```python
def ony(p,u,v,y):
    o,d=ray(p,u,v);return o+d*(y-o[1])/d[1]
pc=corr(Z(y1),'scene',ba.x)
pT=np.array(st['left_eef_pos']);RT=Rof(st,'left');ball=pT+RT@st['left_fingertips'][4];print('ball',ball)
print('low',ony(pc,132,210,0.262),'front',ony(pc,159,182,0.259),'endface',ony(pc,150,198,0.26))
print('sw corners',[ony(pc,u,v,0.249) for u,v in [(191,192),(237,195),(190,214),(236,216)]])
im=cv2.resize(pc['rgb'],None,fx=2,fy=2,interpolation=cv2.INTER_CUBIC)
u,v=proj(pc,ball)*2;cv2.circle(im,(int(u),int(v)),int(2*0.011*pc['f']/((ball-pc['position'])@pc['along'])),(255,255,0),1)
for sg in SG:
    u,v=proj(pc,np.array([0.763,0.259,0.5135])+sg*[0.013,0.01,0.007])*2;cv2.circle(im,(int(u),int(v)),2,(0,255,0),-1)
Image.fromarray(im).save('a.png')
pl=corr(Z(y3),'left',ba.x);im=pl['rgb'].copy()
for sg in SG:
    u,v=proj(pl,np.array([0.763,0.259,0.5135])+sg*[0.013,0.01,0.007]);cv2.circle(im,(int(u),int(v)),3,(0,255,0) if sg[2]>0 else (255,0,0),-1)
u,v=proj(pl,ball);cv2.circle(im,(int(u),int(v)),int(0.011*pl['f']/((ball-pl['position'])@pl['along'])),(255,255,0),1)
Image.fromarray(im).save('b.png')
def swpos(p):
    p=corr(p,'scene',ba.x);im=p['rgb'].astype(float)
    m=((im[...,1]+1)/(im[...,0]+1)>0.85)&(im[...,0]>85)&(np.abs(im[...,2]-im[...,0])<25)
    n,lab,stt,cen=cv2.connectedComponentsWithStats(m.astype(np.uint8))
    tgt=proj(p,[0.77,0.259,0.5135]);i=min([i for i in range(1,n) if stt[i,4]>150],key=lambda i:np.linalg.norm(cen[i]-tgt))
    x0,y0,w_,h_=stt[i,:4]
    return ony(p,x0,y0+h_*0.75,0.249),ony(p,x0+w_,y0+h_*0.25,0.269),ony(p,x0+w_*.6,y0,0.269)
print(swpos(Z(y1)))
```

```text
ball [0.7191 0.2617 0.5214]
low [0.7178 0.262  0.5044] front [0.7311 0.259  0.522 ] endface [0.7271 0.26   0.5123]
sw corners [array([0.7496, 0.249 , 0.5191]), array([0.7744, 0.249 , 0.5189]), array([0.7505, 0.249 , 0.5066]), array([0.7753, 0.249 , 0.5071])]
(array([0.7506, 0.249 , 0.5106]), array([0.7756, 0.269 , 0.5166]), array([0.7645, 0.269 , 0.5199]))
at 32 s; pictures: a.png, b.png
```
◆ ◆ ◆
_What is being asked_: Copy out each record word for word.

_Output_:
```python
def ony(p,u,v,y):
    o,d=ray(p,u,v);return o+d*(y-o[1])/d[1]
pc=corr(Z(y1),'scene',ba.x)
pT=np.array(st['left_eef_pos']);RT=Rof(st,'left');ball=pT+RT@st['left_fingertips'][4];print('ball',ball)
print('low',ony(pc,132,210,0.262),'front',ony(pc,159,182,0.259),'endface',ony(pc,150,198,0.26))
print('sw corners',[ony(pc,u,v,0.249) for u,v in [(191,192),(237,195),(190,214),(236,216)]])
im=cv2.resize(pc['rgb'],None,fx=2,fy=2,interpolation=cv2.INTER_CUBIC)
u,v=proj(pc,ball)*2;cv2.circle(im,(int(u),int(v)),int(2*0.011*pc['f']/((ball-pc['position'])@pc['along'])),(255,255,0),1)
for sg in SG:
    u,v=proj(pc,np.array([0.763,0.259,0.5135])+sg*[0.013,0.01,0.007])*2;cv2.circle(im,(int(u),int(v)),2,(0,255,0),-1)
Image.fromarray(im).save('a.png')
pl=corr(Z(y3),'left',ba.x);im=pl['rgb'].copy()
for sg in SG:
    u,v=proj(pl,np.array([0.763,0.259,0.5135])+sg*[0.013,0.01,0.007]);cv2.circle(im,(int(u),int(v)),3,(0,255,0) if sg[2]>0 else (255,0,0),-1)
u,v=proj(pl,ball);cv2.circle(im,(int(u),int(v)),int(0.011*pl['f']/((ball-pl['position'])@pl['along'])),(255,255,0),1)
Image.fromarray(im).save('b.png')
def swpos(p):
    p=corr(p,'scene',ba.x);im=p['rgb'].astype(float)
    m=((im[...,1]+1)/(im[...,0]+1)>0.85)&(im[...,0]>85)&(np.abs(im[...,2]-im[...,0])<25)
    n,lab,stt,cen=cv2.connectedComponentsWithStats(m.astype(np.uint8))
    tgt=proj(p,[0.77,0.259,0.5135]);i=min([i for i in range(1,n) if stt[i,4]>150],key=lambda i:np.linalg.norm(cen[i]-tgt))
    x0,y0,w_,h_=stt[i,:4]
    return ony(p,x0,y0+h_*0.75,0.249),ony(p,x0+w_,y0+h_*0.25,0.269),ony(p,x0+w_*.6,y0,0.269)
print(swpos(Z(y1)))
```

```text
ball [0.7191 0.2617 0.5214]
low [0.7178 0.262  0.5044] front [0.7311 0.259  0.522 ] endface [0.7271 0.26   0.5123]
sw corners [array([0.7496, 0.249 , 0.5191]), array([0.7744, 0.249 , 0.5189]), array([0.7505, 0.249 , 0.5066]), array([0.7753, 0.249 , 0.5071])]
(array([0.7506, 0.249 , 0.5106]), array([0.7756, 0.269 , 0.5166]), array([0.7645, 0.269 , 0.5199]))
at 32 s; pictures: a.png, b.png
```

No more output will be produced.